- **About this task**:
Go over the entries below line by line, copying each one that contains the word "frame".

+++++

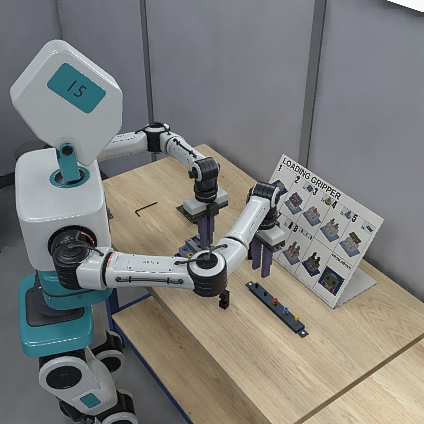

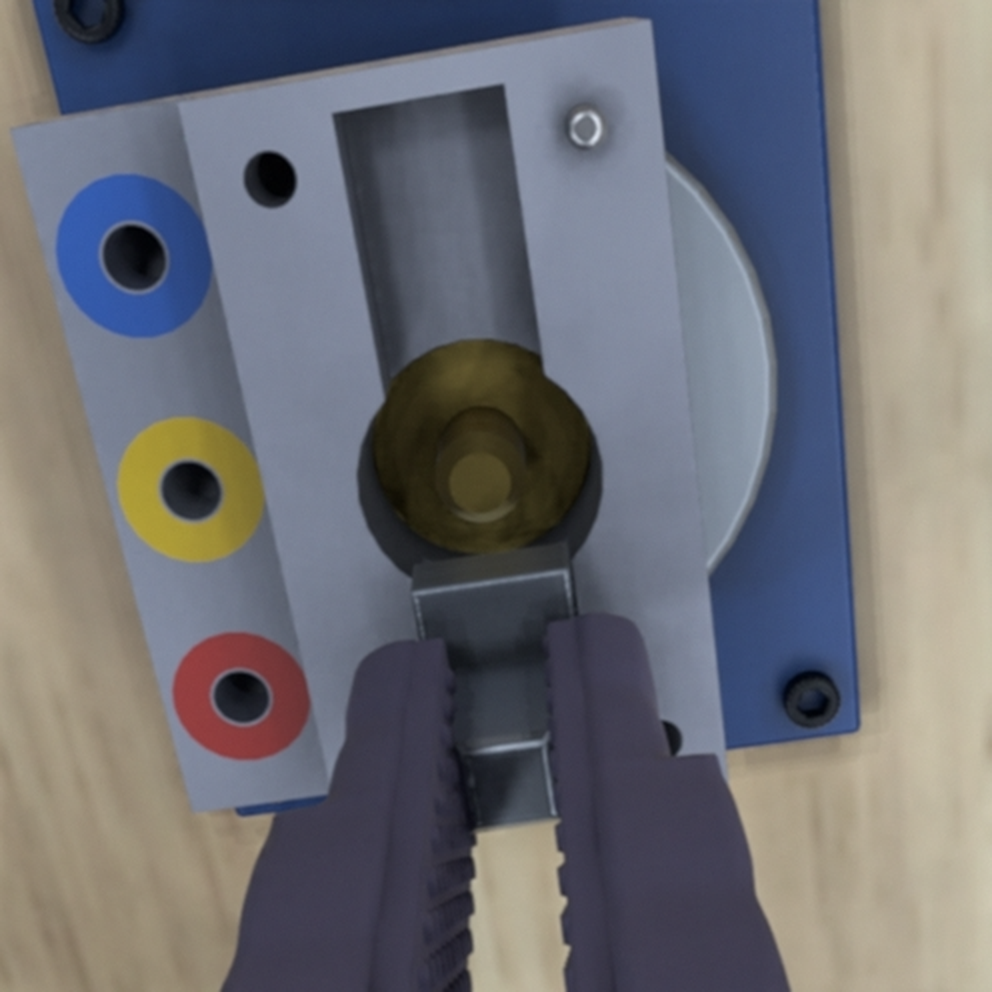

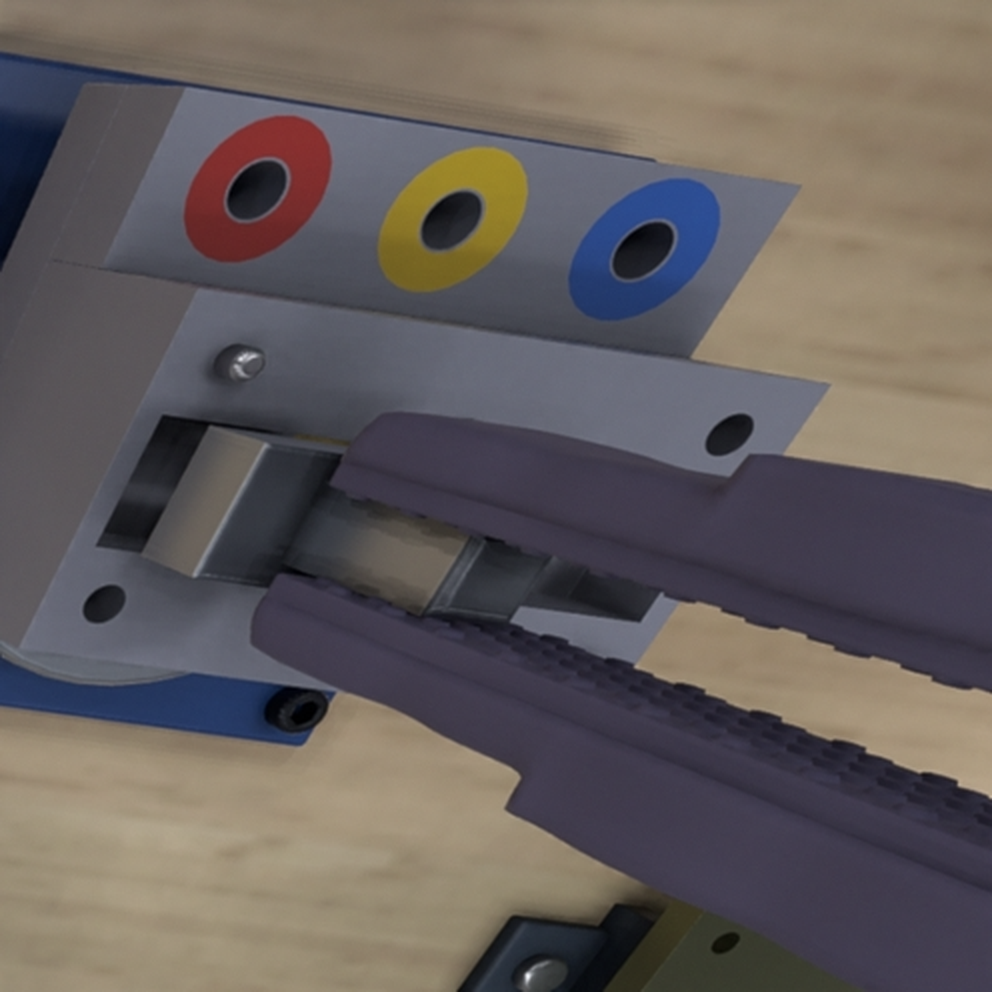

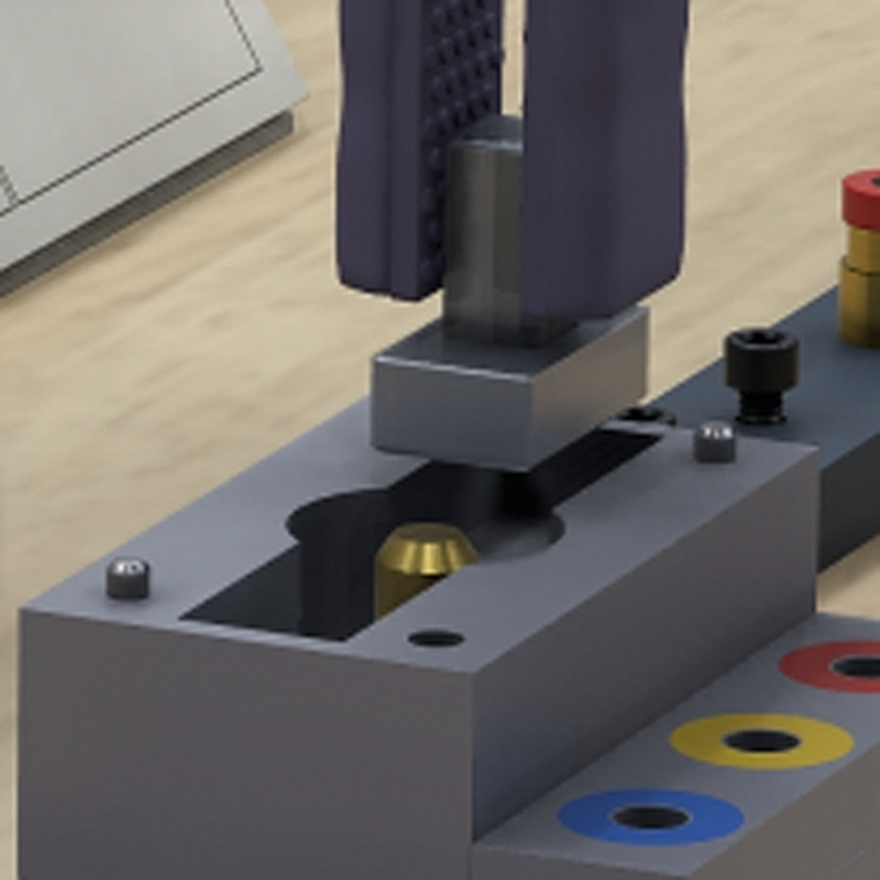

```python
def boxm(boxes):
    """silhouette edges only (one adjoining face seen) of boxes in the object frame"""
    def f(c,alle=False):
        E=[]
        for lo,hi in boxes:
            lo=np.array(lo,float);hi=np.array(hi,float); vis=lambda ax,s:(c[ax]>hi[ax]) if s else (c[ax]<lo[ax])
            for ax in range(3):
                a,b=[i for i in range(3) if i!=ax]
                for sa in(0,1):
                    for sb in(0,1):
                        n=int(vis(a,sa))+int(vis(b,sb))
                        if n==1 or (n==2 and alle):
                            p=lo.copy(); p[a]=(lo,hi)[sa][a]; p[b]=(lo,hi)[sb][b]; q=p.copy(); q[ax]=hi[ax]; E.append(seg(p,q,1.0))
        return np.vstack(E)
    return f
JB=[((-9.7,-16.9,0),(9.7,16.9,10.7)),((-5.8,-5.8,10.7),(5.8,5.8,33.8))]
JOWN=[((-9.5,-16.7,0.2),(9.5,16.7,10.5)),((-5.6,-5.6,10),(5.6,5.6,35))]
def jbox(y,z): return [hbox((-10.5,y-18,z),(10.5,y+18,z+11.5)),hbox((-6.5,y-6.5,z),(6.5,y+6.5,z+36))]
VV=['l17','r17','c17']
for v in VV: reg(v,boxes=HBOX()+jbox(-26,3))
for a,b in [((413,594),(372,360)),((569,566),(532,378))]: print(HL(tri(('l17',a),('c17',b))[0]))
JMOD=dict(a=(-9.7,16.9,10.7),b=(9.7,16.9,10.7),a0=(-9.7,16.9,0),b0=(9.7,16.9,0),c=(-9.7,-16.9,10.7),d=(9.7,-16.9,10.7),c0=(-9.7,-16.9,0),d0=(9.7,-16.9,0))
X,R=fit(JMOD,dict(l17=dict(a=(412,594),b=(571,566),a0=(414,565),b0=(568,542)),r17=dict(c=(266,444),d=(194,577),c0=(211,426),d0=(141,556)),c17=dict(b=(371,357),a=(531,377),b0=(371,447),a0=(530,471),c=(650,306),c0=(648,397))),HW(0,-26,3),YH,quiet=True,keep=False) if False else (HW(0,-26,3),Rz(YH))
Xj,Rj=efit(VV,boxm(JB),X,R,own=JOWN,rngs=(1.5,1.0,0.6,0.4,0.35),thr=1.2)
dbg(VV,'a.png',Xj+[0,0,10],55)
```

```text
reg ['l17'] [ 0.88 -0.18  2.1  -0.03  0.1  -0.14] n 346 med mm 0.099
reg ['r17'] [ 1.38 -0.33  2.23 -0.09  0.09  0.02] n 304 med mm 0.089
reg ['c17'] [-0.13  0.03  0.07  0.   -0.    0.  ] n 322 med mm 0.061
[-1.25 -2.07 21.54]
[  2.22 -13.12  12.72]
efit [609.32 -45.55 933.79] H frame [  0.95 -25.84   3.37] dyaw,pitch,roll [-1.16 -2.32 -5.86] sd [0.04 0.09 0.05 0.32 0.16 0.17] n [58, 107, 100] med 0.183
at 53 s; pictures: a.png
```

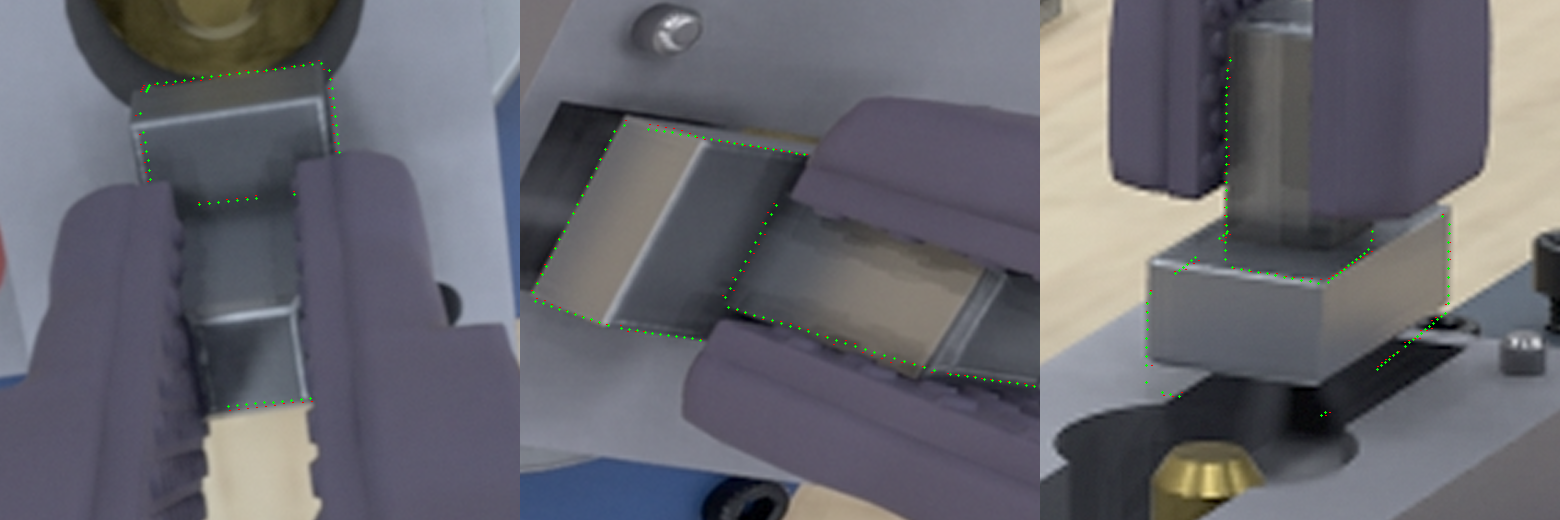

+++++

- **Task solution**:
    """silhouette edges only (one adjoining face seen) of boxes in the object frame"""
efit [609.32 -45.55 933.79] H frame [  0.95 -25.84   3.37] dyaw,pitch,roll [-1.16 -2.32 -5.86] sd [0.04 0.09 0.05 0.32 0.16 0.17] n [58, 107, 100] med 0.183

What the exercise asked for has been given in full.